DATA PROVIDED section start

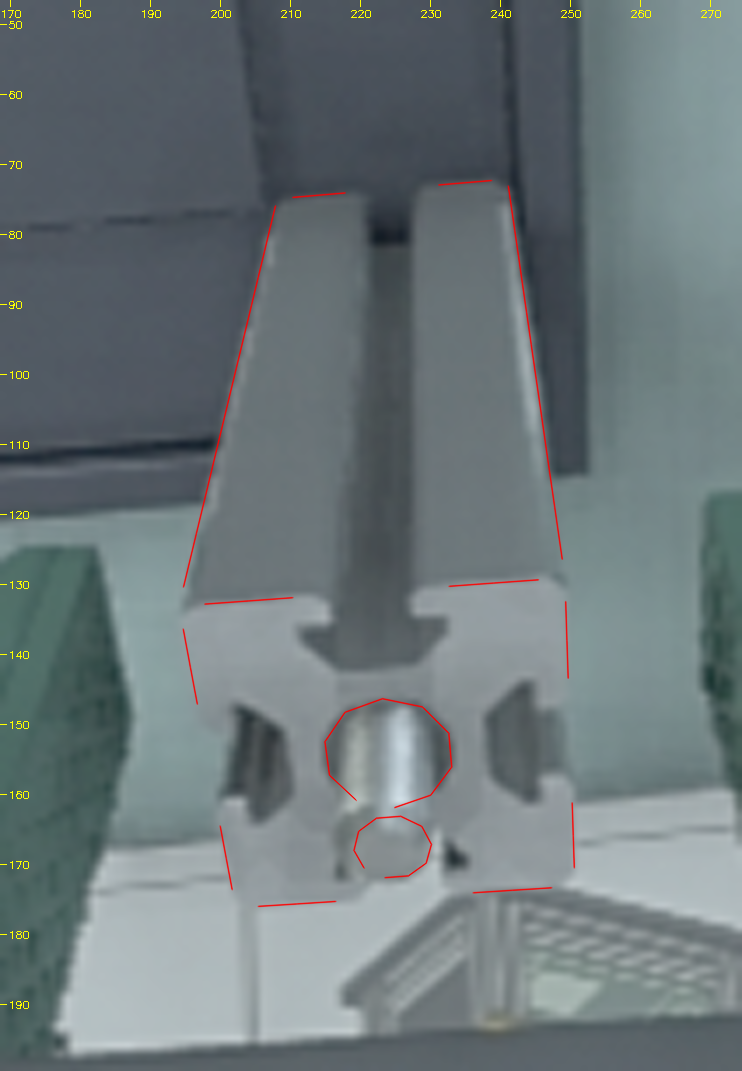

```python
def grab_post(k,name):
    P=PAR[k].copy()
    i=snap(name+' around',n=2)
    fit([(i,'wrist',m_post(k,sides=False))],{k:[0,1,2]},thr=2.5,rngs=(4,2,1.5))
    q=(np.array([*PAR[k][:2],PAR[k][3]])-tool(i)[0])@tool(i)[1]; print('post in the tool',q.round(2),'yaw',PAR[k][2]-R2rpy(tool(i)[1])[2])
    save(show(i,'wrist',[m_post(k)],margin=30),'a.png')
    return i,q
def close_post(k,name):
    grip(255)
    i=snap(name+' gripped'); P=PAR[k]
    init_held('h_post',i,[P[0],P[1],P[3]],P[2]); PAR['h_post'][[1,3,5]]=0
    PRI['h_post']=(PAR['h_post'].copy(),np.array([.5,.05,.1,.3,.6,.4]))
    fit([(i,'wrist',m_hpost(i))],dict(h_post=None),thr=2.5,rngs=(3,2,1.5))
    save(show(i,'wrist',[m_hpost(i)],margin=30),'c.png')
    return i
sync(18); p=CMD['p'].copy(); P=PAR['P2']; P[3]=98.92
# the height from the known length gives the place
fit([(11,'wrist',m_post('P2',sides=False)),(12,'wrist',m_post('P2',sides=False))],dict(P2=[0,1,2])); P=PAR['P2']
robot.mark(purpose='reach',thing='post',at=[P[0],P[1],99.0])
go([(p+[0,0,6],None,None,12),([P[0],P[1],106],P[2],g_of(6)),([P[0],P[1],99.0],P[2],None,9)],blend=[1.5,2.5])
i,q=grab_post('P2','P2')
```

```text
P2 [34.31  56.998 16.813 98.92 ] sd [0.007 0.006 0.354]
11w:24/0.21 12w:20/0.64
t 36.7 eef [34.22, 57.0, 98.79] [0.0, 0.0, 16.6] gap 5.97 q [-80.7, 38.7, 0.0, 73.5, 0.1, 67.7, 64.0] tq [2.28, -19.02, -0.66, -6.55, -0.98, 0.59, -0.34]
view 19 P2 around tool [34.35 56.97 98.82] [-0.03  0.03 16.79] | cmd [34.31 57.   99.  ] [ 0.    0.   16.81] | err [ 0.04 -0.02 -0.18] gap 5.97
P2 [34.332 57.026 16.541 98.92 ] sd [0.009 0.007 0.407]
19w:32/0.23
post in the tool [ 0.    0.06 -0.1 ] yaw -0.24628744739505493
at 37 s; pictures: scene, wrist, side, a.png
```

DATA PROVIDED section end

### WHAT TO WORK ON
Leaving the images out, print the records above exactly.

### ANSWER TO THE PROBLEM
```python
def grab_post(k,name):
    P=PAR[k].copy()
    i=snap(name+' around',n=2)
    fit([(i,'wrist',m_post(k,sides=False))],{k:[0,1,2]},thr=2.5,rngs=(4,2,1.5))
    q=(np.array([*PAR[k][:2],PAR[k][3]])-tool(i)[0])@tool(i)[1]; print('post in the tool',q.round(2),'yaw',PAR[k][2]-R2rpy(tool(i)[1])[2])
    save(show(i,'wrist',[m_post(k)],margin=30),'a.png')
    return i,q
def close_post(k,name):
    grip(255)
    i=snap(name+' gripped'); P=PAR[k]
    init_held('h_post',i,[P[0],P[1],P[3]],P[2]); PAR['h_post'][[1,3,5]]=0
    PRI['h_post']=(PAR['h_post'].copy(),np.array([.5,.05,.1,.3,.6,.4]))
    fit([(i,'wrist',m_hpost(i))],dict(h_post=None),thr=2.5,rngs=(3,2,1.5))
    save(show(i,'wrist',[m_hpost(i)],margin=30),'c.png')
    return i
sync(18); p=CMD['p'].copy(); P=PAR['P2']; P[3]=98.92
# the height from the known length gives the place
fit([(11,'wrist',m_post('P2',sides=False)),(12,'wrist',m_post('P2',sides=False))],dict(P2=[0,1,2])); P=PAR['P2']
robot.mark(purpose='reach',thing='post',at=[P[0],P[1],99.0])
go([(p+[0,0,6],None,None,12),([P[0],P[1],106],P[2],g_of(6)),([P[0],P[1],99.0],P[2],None,9)],blend=[1.5,2.5])
i,q=grab_post('P2','P2')
```

```text
P2 [34.31  56.998 16.813 98.92 ] sd [0.007 0.006 0.354]
11w:24/0.21 12w:20/0.64
t 36.7 eef [34.22, 57.0, 98.79] [0.0, 0.0, 16.6] gap 5.97 q [-80.7, 38.7, 0.0, 73.5, 0.1, 67.7, 64.0] tq [2.28, -19.02, -0.66, -6.55, -0.98, 0.59, -0.34]
view 19 P2 around tool [34.35 56.97 98.82] [-0.03  0.03 16.79] | cmd [34.31 57.   99.  ] [ 0.    0.   16.81] | err [ 0.04 -0.02 -0.18] gap 5.97
P2 [34.332 57.026 16.541 98.92 ] sd [0.009 0.007 0.407]
19w:32/0.23
post in the tool [ 0.    0.06 -0.1 ] yaw -0.24628744739505493
at 37 s; pictures: scene, wrist, side, a.png
```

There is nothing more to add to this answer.